Collaboration Called Key to Moving GTX-102 Development Forward
Potential Angelman syndrome treatment began with Texas A&M researchers
Ultragenyx will continue clinical development of GTX-102, an investigational treatment for Angelman syndrome, after acquiring GeneTx Biotherapeutics — the company that was developing it — in a $75 million deal earlier this month.
The therapy was originally developed in the laboratory of Scott Dindot, PhD, in the School of Veterinary Medicine & Biomedical Sciences at Texas A&M University. He has collaborated with GeneTx — and now Ultragenyx — to move GTX-102’s development forward.
The efforts led to the Phase 1/2 KIK-AS clinical trial (NCT04259281) of the therapy, for which Ultragenyx recently reported encouraging results demonstrating its safety and efficacy in children with Angelman. The trial aims to recruit up to 83 children with Angelman, ages 4–17, at sites in the U.S., Canada, and U.K.
“This is a really great example of the successful commercialization of a technology from the research stage to the clinical development of a promising therapeutic with a company,” Janie Hurley, program director at Texas A&M AgriLife Research Intellectual Property & Commercialization, said in a press release.

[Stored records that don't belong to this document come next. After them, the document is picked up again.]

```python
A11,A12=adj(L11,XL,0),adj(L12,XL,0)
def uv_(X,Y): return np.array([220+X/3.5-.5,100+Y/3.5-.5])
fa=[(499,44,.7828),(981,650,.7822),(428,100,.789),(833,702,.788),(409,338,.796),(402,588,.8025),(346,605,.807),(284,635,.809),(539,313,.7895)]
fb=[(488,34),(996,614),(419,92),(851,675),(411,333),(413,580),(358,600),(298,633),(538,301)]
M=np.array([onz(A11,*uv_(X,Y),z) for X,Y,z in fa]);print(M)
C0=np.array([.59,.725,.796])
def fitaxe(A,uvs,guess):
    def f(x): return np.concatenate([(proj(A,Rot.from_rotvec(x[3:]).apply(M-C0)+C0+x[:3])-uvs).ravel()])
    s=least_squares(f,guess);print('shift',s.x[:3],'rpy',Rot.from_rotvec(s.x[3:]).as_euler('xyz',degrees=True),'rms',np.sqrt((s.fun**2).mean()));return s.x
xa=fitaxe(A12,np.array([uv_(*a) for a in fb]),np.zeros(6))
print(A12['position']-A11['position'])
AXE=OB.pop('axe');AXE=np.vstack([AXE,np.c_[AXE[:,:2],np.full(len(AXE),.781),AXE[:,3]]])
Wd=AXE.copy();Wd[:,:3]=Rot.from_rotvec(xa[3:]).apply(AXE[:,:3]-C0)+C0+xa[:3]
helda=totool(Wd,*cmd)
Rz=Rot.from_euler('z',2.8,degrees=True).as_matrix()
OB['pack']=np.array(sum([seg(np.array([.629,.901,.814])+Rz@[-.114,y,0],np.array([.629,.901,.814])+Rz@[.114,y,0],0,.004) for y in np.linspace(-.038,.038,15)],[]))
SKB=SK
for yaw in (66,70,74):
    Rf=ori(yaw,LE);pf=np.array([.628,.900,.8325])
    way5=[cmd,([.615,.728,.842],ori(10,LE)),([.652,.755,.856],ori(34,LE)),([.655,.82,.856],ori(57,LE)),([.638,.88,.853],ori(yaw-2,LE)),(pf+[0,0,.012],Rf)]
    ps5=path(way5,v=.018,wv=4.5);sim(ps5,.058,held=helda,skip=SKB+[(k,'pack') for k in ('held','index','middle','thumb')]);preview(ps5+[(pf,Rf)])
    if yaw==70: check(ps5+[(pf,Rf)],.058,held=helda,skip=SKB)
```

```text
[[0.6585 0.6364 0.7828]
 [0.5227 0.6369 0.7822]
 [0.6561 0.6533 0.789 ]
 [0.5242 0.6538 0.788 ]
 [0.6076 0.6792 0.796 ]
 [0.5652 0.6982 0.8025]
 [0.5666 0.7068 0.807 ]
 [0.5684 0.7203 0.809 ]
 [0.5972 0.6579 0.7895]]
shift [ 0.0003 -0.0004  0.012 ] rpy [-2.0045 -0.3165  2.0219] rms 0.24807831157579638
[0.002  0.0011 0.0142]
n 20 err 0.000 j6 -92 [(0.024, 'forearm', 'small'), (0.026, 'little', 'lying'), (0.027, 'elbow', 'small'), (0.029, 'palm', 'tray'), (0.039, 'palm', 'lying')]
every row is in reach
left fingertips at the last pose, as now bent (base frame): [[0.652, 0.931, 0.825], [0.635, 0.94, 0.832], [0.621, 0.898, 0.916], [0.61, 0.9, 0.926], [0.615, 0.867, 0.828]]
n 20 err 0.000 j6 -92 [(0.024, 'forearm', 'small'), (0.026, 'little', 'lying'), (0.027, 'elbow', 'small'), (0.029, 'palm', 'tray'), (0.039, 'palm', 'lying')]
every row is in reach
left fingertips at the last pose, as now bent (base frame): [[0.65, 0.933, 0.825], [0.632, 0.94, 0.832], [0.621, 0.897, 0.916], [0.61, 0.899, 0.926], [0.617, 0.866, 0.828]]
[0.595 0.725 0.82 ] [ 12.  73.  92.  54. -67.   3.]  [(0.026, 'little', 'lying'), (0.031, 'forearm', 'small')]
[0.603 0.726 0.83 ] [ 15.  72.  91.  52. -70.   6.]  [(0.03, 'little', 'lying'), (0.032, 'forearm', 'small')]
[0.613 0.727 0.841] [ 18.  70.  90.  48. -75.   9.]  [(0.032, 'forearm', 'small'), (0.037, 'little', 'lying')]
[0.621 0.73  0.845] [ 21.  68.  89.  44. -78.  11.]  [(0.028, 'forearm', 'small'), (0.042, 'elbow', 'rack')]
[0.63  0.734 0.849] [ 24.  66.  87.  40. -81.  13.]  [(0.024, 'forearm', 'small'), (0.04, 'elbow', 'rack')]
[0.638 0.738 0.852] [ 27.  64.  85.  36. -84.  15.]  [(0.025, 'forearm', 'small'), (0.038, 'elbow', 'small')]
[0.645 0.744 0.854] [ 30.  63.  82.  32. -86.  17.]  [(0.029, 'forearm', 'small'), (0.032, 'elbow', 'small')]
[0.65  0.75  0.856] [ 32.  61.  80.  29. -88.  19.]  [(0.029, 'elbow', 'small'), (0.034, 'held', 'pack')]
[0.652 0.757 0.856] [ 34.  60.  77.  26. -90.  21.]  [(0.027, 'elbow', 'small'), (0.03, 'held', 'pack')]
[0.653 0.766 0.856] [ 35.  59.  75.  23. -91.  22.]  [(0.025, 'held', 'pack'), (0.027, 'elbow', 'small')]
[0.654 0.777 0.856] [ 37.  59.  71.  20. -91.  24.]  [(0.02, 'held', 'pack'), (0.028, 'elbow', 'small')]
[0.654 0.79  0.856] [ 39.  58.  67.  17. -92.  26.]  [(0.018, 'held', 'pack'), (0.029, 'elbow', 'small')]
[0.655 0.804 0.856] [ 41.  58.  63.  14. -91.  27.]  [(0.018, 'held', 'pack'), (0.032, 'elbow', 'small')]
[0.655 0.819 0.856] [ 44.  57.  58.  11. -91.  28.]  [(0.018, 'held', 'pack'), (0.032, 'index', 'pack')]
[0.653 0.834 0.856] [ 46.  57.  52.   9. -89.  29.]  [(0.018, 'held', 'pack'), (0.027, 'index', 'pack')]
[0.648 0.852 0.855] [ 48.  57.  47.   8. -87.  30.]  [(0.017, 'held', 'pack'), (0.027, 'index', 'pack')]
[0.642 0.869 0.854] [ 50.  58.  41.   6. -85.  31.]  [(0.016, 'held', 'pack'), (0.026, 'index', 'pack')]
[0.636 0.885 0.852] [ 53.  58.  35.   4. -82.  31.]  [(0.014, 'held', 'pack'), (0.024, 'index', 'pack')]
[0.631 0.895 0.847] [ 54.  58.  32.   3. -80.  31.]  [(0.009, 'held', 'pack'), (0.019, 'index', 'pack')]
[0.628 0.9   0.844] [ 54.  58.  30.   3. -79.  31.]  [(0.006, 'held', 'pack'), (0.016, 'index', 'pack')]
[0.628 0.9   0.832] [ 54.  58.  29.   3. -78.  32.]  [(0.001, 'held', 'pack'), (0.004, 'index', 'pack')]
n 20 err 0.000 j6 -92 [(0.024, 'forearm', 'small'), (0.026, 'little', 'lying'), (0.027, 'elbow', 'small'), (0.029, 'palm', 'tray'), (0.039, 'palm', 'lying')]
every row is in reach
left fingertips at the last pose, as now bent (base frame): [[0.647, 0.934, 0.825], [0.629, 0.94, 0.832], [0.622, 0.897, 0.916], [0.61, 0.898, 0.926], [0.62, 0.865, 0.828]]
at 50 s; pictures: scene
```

“We strive to ensure that new discoveries such as this one have the best chance possible to reach those in society who could benefit. Working with companies like GeneTx and Ultragenyx is how we accomplish this goal,” she added.
Angelman syndrome is a rare genetic disorder that results from a missing or malfunctioning copy of the UBE3A gene, which contains instructions for making the ubiquitin protein ligase E3A (UBE3A) protein. UBE3A is involved in helping cells recycle poorly working or excess proteins, enabling them to function properly.
Normally, one copy of the UBE3A gene is inherited from each parent. Both copies are active in most cells, but in some brain cells, only the copy inherited from the mother is active. If the maternal UBE3A gene is dysfunctional or unavailable, as is the case in Angelman syndrome, brain cells can’t properly recycle unwanted proteins, leading to symptoms including developmental delays, speech impairments, movement disorders, and seizures.
Antisense oligonucleotides are short strings of genetic material (DNA or RNA) that can control how much of a protein is made in cells. UBE3A-AS is a naturally occurring oligonucleotide that normally binds to the paternal copy of UBE3A in brain cells and inactivates it.
Treatment research
Dindot and his team identified a region on UBE3A-AS that was particularly important for regulating the activity of the paternal gene. They developed GTX-102, a lab-made antisense oligonucleotide, to bind to that region.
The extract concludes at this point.